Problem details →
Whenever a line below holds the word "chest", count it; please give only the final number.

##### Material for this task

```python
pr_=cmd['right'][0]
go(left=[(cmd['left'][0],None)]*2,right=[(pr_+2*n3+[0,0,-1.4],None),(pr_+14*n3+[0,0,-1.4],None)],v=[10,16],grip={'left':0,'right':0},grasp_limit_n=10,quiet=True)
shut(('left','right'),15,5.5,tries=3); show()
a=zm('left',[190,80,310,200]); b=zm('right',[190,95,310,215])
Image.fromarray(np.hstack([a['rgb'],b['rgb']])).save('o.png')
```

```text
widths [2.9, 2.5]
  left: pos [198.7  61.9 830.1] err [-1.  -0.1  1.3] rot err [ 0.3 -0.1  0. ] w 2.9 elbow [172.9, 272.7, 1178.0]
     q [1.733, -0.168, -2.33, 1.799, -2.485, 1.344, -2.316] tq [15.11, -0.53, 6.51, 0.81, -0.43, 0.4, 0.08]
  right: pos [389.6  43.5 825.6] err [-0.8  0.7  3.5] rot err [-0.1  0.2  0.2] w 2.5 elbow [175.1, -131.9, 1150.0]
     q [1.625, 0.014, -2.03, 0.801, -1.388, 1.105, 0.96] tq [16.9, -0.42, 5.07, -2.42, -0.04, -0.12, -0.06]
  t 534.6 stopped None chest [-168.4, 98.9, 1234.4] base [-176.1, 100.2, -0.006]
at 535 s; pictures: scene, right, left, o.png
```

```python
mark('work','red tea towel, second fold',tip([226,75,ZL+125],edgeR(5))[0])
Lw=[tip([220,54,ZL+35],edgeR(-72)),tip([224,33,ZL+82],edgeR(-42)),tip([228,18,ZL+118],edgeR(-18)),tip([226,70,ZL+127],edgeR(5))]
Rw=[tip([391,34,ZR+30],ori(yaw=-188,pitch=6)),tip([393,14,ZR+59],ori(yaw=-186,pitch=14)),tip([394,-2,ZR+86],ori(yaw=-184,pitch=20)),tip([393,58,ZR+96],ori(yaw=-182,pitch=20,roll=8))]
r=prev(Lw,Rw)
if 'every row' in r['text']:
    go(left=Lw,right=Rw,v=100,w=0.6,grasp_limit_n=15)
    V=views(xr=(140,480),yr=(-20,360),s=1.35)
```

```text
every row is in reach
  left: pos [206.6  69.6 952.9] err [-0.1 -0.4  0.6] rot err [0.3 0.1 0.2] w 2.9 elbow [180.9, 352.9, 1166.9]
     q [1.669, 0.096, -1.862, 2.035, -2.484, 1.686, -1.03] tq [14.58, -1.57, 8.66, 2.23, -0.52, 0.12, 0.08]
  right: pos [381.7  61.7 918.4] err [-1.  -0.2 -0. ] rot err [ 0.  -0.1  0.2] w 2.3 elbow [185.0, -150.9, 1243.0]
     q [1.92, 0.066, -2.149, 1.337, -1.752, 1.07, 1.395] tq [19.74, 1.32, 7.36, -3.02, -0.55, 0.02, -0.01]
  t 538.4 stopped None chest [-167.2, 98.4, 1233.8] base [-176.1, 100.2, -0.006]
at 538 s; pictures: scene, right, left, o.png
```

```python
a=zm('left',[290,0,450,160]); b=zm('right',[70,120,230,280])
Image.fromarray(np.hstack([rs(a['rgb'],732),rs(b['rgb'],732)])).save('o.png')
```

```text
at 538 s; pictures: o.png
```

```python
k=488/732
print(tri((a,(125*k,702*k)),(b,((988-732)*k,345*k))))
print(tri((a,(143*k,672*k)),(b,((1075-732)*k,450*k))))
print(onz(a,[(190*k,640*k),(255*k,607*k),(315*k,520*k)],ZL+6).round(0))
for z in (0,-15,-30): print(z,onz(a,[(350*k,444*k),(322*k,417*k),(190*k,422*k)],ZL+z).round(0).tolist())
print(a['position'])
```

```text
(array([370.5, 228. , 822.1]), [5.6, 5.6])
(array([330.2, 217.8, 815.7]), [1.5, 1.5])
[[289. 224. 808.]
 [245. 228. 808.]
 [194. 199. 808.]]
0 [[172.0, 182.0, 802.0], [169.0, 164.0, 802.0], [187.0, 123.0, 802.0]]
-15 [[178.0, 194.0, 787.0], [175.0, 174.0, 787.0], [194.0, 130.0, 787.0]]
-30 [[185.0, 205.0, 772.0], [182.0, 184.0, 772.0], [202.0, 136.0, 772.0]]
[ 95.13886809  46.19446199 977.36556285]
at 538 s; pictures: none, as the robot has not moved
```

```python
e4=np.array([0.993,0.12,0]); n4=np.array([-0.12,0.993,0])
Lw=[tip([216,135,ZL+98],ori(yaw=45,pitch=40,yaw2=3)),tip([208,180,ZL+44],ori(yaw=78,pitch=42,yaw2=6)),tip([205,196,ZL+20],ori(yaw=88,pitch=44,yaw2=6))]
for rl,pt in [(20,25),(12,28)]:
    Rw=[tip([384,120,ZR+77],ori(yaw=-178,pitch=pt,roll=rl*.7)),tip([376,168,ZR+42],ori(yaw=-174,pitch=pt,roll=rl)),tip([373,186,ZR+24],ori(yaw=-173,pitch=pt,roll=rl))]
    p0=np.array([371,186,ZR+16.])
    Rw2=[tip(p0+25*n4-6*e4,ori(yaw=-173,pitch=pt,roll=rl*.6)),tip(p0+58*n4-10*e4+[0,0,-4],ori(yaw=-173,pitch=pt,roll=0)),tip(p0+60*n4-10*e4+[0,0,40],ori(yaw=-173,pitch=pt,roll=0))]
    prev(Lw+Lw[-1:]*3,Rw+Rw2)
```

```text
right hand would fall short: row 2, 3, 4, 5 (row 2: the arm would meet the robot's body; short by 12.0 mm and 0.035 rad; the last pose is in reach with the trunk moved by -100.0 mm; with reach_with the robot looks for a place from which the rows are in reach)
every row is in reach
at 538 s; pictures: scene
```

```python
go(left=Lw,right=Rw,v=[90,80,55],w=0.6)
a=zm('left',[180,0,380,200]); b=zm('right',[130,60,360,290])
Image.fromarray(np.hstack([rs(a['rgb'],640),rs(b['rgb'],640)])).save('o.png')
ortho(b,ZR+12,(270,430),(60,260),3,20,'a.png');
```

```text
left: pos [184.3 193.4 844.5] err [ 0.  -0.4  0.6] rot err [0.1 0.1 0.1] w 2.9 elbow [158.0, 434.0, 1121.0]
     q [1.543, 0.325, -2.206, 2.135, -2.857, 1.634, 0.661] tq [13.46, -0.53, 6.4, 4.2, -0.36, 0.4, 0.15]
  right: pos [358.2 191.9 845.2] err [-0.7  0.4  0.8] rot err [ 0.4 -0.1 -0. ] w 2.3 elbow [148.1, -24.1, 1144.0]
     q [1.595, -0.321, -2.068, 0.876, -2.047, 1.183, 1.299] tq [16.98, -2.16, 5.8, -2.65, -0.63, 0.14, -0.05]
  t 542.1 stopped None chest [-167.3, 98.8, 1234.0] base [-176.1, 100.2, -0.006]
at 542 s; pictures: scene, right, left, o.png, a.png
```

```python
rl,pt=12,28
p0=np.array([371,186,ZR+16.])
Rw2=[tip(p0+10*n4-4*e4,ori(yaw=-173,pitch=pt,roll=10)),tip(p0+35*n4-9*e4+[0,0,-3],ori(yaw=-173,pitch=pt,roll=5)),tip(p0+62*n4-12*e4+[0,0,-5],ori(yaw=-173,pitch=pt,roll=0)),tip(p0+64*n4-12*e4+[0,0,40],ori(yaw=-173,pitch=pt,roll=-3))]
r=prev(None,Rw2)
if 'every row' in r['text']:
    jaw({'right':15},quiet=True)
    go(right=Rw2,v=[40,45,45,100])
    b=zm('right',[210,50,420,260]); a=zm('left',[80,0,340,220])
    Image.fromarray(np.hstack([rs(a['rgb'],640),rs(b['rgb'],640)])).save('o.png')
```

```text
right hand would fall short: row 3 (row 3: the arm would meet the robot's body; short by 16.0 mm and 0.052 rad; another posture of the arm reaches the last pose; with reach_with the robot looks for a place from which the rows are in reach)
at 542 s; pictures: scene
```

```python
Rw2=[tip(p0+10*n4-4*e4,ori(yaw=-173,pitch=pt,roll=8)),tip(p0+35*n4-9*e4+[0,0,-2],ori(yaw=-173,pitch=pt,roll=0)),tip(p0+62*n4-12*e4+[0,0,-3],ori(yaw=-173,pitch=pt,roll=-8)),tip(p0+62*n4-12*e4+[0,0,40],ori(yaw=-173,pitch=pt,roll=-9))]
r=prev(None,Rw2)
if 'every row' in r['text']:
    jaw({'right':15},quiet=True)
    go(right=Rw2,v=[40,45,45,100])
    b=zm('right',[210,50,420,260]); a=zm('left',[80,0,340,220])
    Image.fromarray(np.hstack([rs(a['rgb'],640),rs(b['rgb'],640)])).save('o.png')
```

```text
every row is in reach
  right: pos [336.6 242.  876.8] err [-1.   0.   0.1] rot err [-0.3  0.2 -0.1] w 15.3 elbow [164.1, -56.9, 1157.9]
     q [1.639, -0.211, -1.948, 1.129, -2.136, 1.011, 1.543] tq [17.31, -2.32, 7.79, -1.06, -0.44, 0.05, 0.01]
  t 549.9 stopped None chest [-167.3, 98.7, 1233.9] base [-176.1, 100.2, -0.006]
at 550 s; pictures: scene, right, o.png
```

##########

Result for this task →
4